While the Iran resolution will not directly threaten sanctions, any toughly worded document will maintain pressure on Iran to come clean on still-blurry aspects of what was a covert nuclear program for nearly 20 years until discovered two years ago.

Iran has denied being uncooperative, and has rejected U.S. allegations that its nuclear program is for military purposes. Instead, the country says its uranium-enrichment program — which could be used to make bombs, once fully operational — is geared solely toward generating electricity.

ElBaradei said last month that his agency had found no proof of a concrete link between Iran's nuclear activities and its military program, but that "it was premature to make a judgment."

The IAEA report, written by ElBaradei, says Iran inquired about buying thousands of magnets for centrifuges on the black market — casting doubt on Iranian assertions that its P-2 centrifuge program was purely experimental and not geared toward full uranium enrichment.

On the traces of enriched uranium — which include minute amounts at weapons-grade levels — Tehran says they were not domestically produced but inadvertently imported in purchases through the nuclear black market.

But IAEA investigators have not been able to fully test that claim because Pakistan, the main source of the equipment, has blocked free access to its nuclear material, meaning the agency cannot match isotope samples to the traces found in Iran.

Sayed Hossein Mousavian, a senior official of Iran's powerful Supreme National Security Council, suggested that those two issues were close to being cleared up. He told reporters in Vienna that his country had submitted new information on the P-2 centrifuges, and asserted that all but one case of enriched uranium contamination had been explained.

But several Western diplomats said the new information was still being assessed and flatly denied that the contamination issue had been reduced to one unresolved case.

Kenneth Brill, the chief U.S. delegate to the meeting, said ElBaradei's comments amounted to a "very firm message that Iran needed to do much better than it has been doing."
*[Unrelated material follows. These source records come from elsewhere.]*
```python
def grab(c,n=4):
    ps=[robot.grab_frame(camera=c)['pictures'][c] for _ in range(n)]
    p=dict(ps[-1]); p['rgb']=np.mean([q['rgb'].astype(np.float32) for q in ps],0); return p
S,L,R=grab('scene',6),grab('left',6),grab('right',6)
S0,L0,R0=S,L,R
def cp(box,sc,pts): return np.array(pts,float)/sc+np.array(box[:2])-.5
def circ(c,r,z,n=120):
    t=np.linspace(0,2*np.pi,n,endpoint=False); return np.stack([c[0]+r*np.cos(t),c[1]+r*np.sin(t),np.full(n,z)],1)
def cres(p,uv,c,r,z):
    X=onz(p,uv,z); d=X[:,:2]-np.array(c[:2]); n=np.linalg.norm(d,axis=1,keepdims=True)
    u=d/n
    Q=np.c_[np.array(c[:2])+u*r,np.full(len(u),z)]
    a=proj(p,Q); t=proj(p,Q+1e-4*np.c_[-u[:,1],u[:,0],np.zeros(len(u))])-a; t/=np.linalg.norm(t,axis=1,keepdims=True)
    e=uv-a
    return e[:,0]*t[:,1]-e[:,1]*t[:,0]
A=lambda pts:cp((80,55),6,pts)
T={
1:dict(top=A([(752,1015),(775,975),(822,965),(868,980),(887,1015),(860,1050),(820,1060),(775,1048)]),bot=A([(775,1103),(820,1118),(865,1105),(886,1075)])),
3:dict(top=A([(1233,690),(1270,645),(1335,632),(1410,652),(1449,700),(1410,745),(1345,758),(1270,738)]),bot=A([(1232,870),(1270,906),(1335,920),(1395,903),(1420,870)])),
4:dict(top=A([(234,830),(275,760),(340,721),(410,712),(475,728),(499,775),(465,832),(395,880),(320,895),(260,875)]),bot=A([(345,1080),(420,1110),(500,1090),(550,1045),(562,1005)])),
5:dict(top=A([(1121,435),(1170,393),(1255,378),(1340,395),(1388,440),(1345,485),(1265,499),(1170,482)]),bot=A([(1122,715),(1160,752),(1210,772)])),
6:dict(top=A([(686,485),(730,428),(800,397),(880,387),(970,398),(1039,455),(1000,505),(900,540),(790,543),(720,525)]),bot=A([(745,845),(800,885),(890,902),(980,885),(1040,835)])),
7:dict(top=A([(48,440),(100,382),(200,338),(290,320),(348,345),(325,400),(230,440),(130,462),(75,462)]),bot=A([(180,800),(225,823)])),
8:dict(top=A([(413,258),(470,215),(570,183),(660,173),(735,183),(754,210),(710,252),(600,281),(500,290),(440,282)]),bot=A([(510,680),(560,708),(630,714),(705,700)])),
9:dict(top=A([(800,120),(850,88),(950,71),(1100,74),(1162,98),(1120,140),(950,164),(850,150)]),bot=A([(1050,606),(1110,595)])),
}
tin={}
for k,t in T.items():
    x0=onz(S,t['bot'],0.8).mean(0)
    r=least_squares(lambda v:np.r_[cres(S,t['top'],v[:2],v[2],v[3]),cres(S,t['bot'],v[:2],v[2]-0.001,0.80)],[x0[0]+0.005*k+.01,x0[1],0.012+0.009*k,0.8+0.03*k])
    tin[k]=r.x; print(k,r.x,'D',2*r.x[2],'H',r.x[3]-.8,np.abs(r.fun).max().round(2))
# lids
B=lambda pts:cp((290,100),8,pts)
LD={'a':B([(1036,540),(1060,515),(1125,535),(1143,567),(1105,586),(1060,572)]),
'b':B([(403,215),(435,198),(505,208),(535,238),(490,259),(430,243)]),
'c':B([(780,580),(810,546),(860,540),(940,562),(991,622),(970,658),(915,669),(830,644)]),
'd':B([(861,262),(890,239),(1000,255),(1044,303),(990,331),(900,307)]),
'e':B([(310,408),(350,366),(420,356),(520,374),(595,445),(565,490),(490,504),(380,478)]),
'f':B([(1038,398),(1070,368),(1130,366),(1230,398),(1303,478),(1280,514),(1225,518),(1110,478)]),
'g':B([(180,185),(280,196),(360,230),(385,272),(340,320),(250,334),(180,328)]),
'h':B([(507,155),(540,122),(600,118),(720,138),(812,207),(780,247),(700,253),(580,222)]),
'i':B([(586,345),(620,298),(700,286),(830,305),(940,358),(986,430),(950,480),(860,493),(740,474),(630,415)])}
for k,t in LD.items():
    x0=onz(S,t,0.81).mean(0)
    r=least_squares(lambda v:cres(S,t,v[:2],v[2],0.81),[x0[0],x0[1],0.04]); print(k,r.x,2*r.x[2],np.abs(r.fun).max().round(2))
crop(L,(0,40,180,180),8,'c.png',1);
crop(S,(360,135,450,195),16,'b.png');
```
Under pressure since the start of international scrutiny, Iran has suspended uranium enrichment and stopped building centrifuges. It also has allowed IAEA inspections of its nuclear facilities without notice.

The meeting will likely be asked to accept some form of a tough draft resolution, written by France, Britain and Germany, urging Iran to halt operations of a plant inaugurated in March that processes uranium into gas. The draft also calls for aborting plans to build a heavy water reactor.

Mousavian, the senior Iranian official, said the language of the draft, as it now stood, was "counterproductive."

A diplomat, who like the others spoke on condition of anonymity, said small changes had been made to the draft on Friday — including the introduction of a "time element" that nonetheless falls short of imposing a deadline for Iran to come clean. It also left out a "trigger mechanism," wanted by the United States, that would allow additional pressure if Tehran failed to satisfy board demands within a given time.

ElBaradei suggested that a deadline was not necessary but urged Iran to clear up all open questions "in the next few months."

"It is really essential," he said. "We can't go on forever."